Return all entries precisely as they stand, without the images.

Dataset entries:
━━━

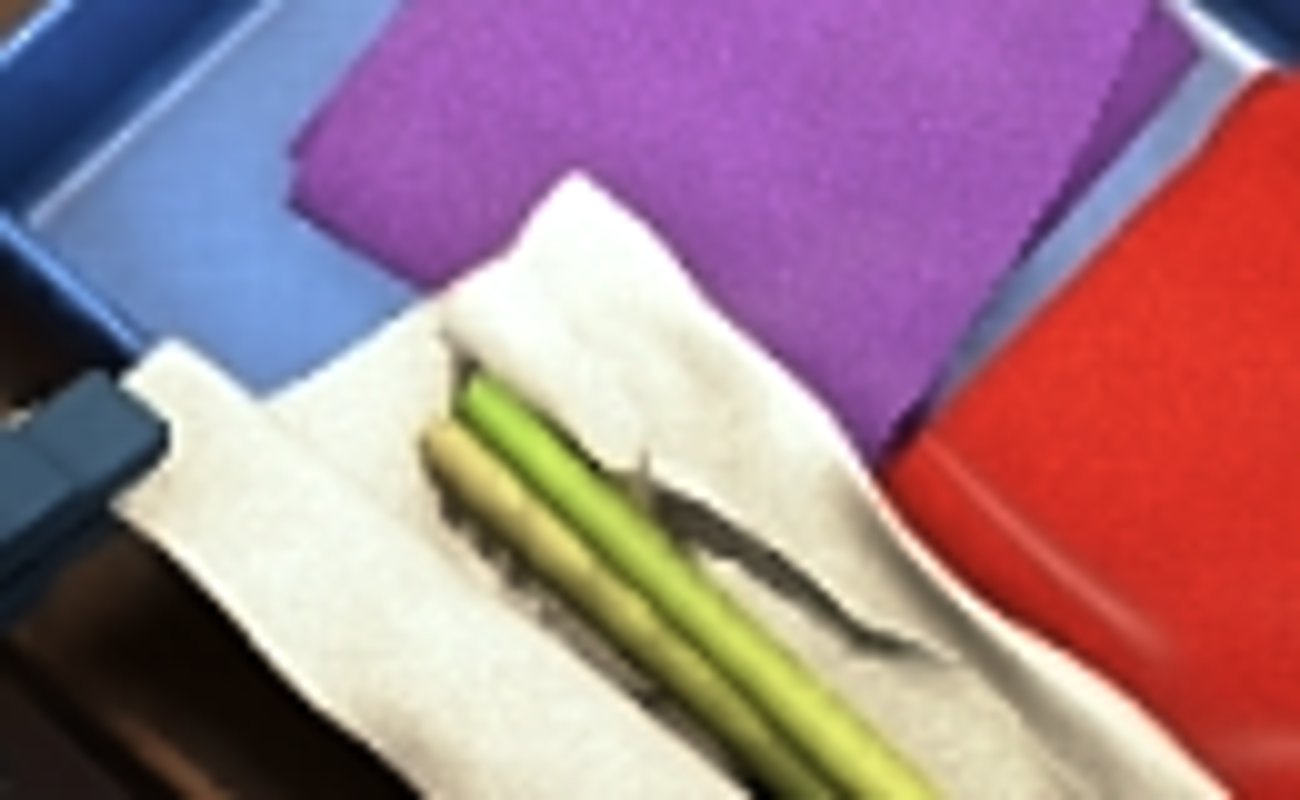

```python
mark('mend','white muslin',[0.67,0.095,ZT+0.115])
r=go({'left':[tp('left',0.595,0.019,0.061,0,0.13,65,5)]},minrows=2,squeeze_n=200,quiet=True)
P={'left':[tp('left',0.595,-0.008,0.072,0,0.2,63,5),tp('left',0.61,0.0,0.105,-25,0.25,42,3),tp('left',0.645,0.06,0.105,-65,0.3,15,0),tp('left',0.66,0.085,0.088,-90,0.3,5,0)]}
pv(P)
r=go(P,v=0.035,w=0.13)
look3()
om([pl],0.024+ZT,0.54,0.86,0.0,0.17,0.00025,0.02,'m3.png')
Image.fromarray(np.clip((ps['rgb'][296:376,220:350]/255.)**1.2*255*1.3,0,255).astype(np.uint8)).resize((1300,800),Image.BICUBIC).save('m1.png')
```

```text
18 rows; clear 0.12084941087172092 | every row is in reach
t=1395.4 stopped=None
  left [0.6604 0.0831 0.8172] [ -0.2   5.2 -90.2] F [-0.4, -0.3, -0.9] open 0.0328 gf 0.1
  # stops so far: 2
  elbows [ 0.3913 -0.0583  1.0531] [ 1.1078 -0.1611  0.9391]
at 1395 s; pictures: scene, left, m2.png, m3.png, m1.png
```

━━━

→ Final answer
```python
mark('mend','white muslin',[0.67,0.095,ZT+0.115])
r=go({'left':[tp('left',0.595,0.019,0.061,0,0.13,65,5)]},minrows=2,squeeze_n=200,quiet=True)
P={'left':[tp('left',0.595,-0.008,0.072,0,0.2,63,5),tp('left',0.61,0.0,0.105,-25,0.25,42,3),tp('left',0.645,0.06,0.105,-65,0.3,15,0),tp('left',0.66,0.085,0.088,-90,0.3,5,0)]}
pv(P)
r=go(P,v=0.035,w=0.13)
look3()
om([pl],0.024+ZT,0.54,0.86,0.0,0.17,0.00025,0.02,'m3.png')
Image.fromarray(np.clip((ps['rgb'][296:376,220:350]/255.)**1.2*255*1.3,0,255).astype(np.uint8)).resize((1300,800),Image.BICUBIC).save('m1.png')
```

```text
18 rows; clear 0.12084941087172092 | every row is in reach
t=1395.4 stopped=None
  left [0.6604 0.0831 0.8172] [ -0.2   5.2 -90.2] F [-0.4, -0.3, -0.9] open 0.0328 gf 0.1
  # stops so far: 2
  elbows [ 0.3913 -0.0583  1.0531] [ 1.1078 -0.1611  0.9391]
at 1395 s; pictures: scene, left, m2.png, m3.png, m1.png
```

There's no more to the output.